Cela est de la nature  d'une saveur ;

En l'expérimentant, l'être humain rentre dans une extase suprême.

 

    On explique alors à l'élève que c'est en lui qu’il y a effectivement ce bonheur Suprême, mais qu'il est intermittent et de forme complexe dans l'expérience qu'il en a actuellement. Tout ce qu’on lui demande, c'est de suivre son Enseignant dans son énonciation de la nature de Brahman et cet enseignement selon lequel ce Brahman réside caché sous forme de Conscience-Témoin dans la grotte de son propre cœur. S'il y a mise en présence directe avec cet "homme dans le cœur" qui est le même que "l’homme dans le soleil", tout s’accomplit d'un seul coup[1], il y a la tranquillité même de la plénitude, et l'expérience de félicité suprême d’être son propre Soi (Taittiriya Upanishad III 9.1.)

 

     Pour étayer ce qui a été  dit, nous allons citer quelques versets (21 à 29)  d'un commentaire de la Taittiriya Upanishad, le Taittiriyaka-vidyâ-prakâsha ( l'exposition de la connaissance de la Taittiriya ) que Bithikâ a traduit en entier en seconde partie de son livre :

      Il s’agit d’un texte écrit vers le XIVe ou XVe siècle par Vidyâranya, dont le nom signifie  "forêt de connaissance". C’était, dit la tradition, le premier ministre du début de l’histoire  du royaume de Vijayanagar qui a résisté avec succès, aux invasions musulmanes et qui a fait vivre la tradition hindoue dans le sud de l'Inde pendant plusieurs siècles. Au comble de sa gloire, il est allé se retirer dans la forêt, puis a été nommé le Shankarâchârya de Shringeri au Karnataka, devenant ainsi le chef d'une des quatres lignées fondées par le premier  Shankarâchârya. Il est aussi l'auteur d'un célèbre texte védantique, le Panchadashi, dont le nom signifie "quinze" car il est constitué de quinze chapitres. Les cinq derniers sont consacrés  à ânanda, la félicité. Voici maintenant les quelques  versets que nous citons. Nous en avons révisé la traduction à partir du texte sanskrit.  On remarquera que dans les premiers, Vidyâranya est en faveur d’une pratique parallèle du védanta et  du Yoga :


 « La vision tournée vers l'extérieur consiste en l'apparence du monde ainsi qu’en la notion de sa réalité. Par le discernement, on dissipe cette fausse réalité du monde ; par le Yoga, on retire l'apparence même du monde.

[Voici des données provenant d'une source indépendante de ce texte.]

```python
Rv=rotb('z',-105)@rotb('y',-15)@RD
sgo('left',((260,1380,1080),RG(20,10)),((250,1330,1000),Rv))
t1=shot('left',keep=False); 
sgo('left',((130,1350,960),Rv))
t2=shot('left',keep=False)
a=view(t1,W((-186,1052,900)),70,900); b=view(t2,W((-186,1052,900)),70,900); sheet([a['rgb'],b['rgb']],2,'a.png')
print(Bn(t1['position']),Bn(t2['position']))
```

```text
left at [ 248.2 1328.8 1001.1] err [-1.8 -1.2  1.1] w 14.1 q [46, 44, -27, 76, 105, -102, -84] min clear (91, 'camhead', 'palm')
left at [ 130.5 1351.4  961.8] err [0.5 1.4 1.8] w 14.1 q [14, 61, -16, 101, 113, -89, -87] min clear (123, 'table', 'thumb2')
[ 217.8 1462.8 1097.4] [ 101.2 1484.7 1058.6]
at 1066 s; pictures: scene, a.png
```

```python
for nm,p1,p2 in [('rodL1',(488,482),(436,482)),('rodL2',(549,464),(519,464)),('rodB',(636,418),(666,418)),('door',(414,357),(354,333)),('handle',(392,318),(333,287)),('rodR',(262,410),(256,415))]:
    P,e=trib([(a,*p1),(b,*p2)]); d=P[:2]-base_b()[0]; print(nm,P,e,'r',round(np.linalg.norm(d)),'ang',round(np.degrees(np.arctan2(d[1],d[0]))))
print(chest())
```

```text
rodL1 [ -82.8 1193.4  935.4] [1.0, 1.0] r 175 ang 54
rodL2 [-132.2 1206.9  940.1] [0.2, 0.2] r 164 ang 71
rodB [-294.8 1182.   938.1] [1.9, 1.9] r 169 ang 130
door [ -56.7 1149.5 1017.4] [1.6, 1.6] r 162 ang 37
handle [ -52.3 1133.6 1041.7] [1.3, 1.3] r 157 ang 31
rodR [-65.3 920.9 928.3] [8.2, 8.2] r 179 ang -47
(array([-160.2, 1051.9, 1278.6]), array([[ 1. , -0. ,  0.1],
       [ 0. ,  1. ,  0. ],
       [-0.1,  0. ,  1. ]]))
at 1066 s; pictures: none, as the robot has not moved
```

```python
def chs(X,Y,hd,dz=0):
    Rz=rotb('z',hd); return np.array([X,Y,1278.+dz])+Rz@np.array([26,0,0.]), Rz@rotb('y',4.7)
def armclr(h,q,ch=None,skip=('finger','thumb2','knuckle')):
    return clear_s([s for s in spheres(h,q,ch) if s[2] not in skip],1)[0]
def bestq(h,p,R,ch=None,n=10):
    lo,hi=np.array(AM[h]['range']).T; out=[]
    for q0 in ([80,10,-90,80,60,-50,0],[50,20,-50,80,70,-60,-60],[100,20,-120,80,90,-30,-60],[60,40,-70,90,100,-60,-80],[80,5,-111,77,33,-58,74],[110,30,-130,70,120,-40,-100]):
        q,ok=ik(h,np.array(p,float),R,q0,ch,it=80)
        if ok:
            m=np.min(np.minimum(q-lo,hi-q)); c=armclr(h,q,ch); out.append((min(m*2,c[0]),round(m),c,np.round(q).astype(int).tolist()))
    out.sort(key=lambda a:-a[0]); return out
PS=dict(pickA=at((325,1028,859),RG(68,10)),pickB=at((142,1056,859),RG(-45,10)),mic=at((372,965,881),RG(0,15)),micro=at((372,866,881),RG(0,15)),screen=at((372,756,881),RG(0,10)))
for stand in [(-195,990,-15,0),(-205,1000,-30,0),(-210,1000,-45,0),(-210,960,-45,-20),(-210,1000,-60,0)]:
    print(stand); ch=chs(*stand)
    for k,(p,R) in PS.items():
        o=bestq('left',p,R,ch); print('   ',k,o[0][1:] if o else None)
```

Après s’être débarrassé de la vision tournée vers l'extérieur, ce qu'on voit par la vision tournée vers l'intérieur, c'est cette mystérieuse conscience du "Je" qui nous est chère et qu’on considère comme Brahman.

En voyant celle-ci, si on demande "Par l’obtention de l’Ultime, qu’y a-t-il de si extraordinaire pour celui qui a la Connaissance ?", on répondra alors que  l’accomplissement de toutes les plénitudes simultanément est ce qu'il y a d’extraordinaire.

Toutes les créatures désirent constamment les plaisirs des objets ; tous ces désirs proviennent de la félicité de Brahman - cela est affirmé dans un autre texte  (Brihad-Aranyaka Upanishad  IV.3.32)

"Les objets extérieurs sont la source de la Félicité" : à cause de cette illusion, tous les êtres vivants désirent les objets, (emportés qu’ils sont) par leur vision tournée vers l'extérieur.

En obtenant l'objet désiré, l’esprit (dhî) revient au cœur,  où il expérimente la félicité de Brahman pour un instant, puis il se remet  à désirer l’extérieur.

A cause de cette impermanence, des traces de félicité subsistent dans l'expérience de ces objets. Le plaisir perçu dans les objets est l’effet de l’illusion, en réalité, il n’y que la félicité de Brahman.

Ceux qui sont pourvus de discernement contemplent constamment avec leur vision tournée vers l’intérieur cette félicité de Brahman, et toutes leurs  expériences temporaires de félicité se fondent dans cette continuité (ou immédiateté,  nirantara).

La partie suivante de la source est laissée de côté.